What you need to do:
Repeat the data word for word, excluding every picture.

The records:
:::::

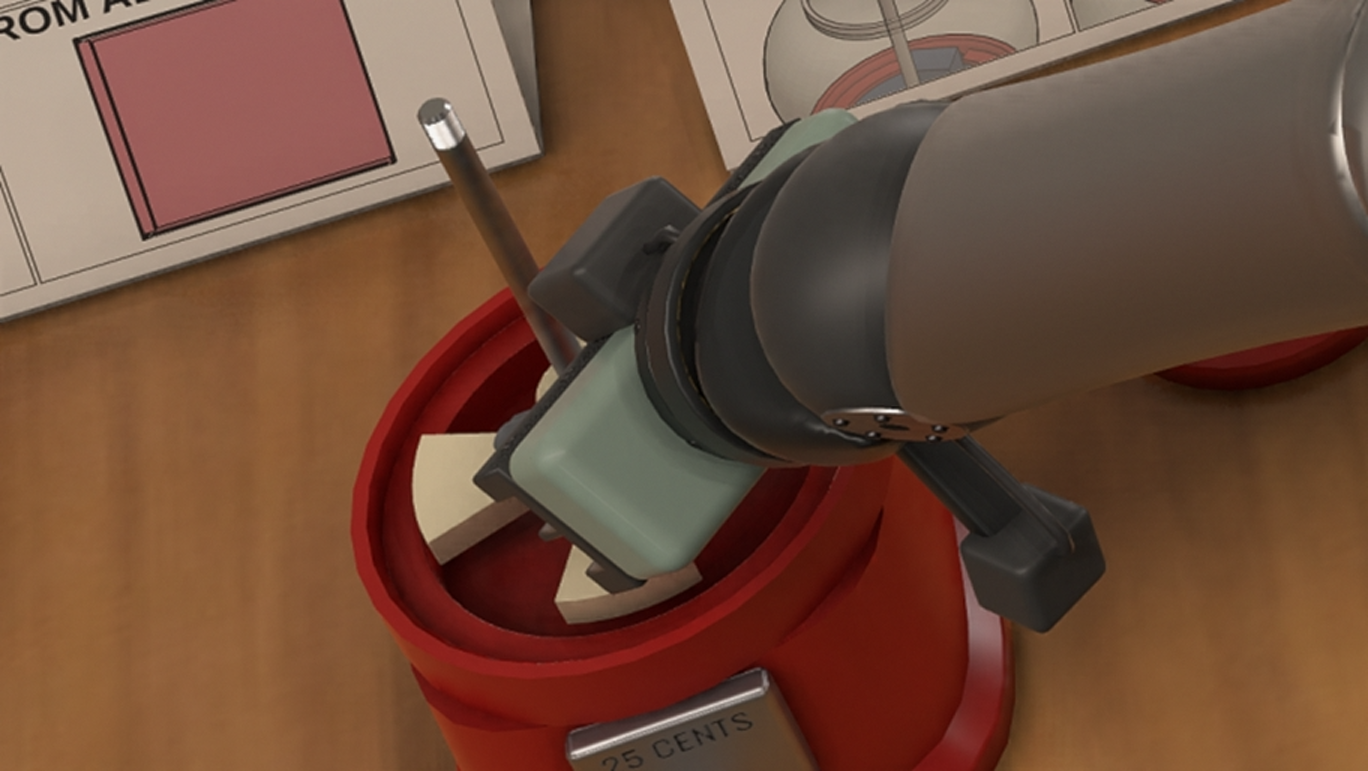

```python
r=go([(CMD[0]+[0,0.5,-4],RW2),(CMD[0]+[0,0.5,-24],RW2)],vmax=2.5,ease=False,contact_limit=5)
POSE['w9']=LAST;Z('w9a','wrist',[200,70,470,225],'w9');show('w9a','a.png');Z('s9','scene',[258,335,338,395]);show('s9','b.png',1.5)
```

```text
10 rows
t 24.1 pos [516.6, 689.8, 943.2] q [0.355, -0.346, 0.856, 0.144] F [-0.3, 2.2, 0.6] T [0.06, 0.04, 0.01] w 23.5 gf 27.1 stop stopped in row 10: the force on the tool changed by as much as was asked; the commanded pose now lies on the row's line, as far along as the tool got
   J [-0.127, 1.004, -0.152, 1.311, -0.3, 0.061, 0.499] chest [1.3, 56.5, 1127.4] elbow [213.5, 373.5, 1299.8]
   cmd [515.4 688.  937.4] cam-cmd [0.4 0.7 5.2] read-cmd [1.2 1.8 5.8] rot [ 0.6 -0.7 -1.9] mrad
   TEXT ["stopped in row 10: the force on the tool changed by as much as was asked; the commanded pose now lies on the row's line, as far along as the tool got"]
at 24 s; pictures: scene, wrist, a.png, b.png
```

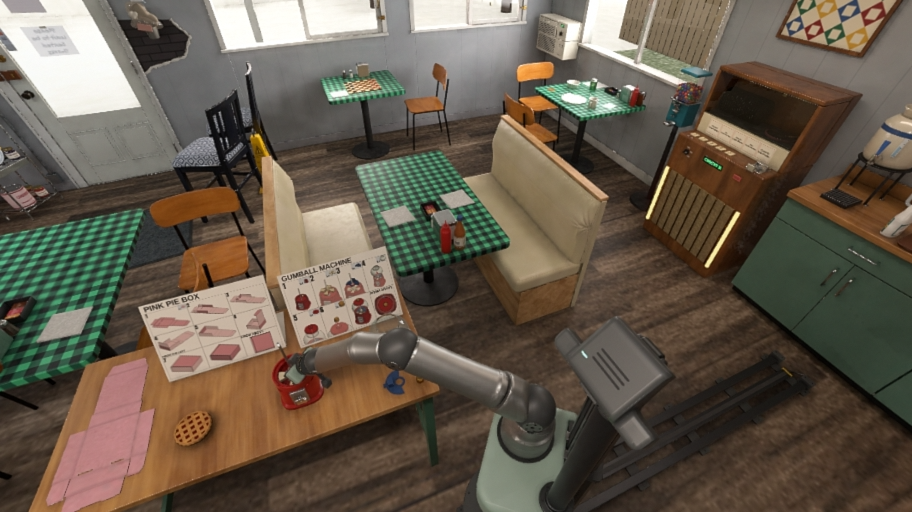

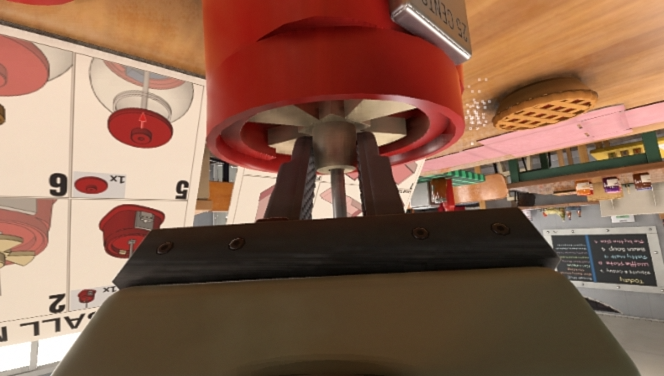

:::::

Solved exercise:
```python
r=go([(CMD[0]+[0,0.5,-4],RW2),(CMD[0]+[0,0.5,-24],RW2)],vmax=2.5,ease=False,contact_limit=5)
POSE['w9']=LAST;Z('w9a','wrist',[200,70,470,225],'w9');show('w9a','a.png');Z('s9','scene',[258,335,338,395]);show('s9','b.png',1.5)
```

```text
10 rows
t 24.1 pos [516.6, 689.8, 943.2] q [0.355, -0.346, 0.856, 0.144] F [-0.3, 2.2, 0.6] T [0.06, 0.04, 0.01] w 23.5 gf 27.1 stop stopped in row 10: the force on the tool changed by as much as was asked; the commanded pose now lies on the row's line, as far along as the tool got
   J [-0.127, 1.004, -0.152, 1.311, -0.3, 0.061, 0.499] chest [1.3, 56.5, 1127.4] elbow [213.5, 373.5, 1299.8]
   cmd [515.4 688.  937.4] cam-cmd [0.4 0.7 5.2] read-cmd [1.2 1.8 5.8] rot [ 0.6 -0.7 -1.9] mrad
   TEXT ["stopped in row 10: the force on the tool changed by as much as was asked; the commanded pose now lies on the row's line, as far along as the tool got"]
at 24 s; pictures: scene, wrist, a.png, b.png
```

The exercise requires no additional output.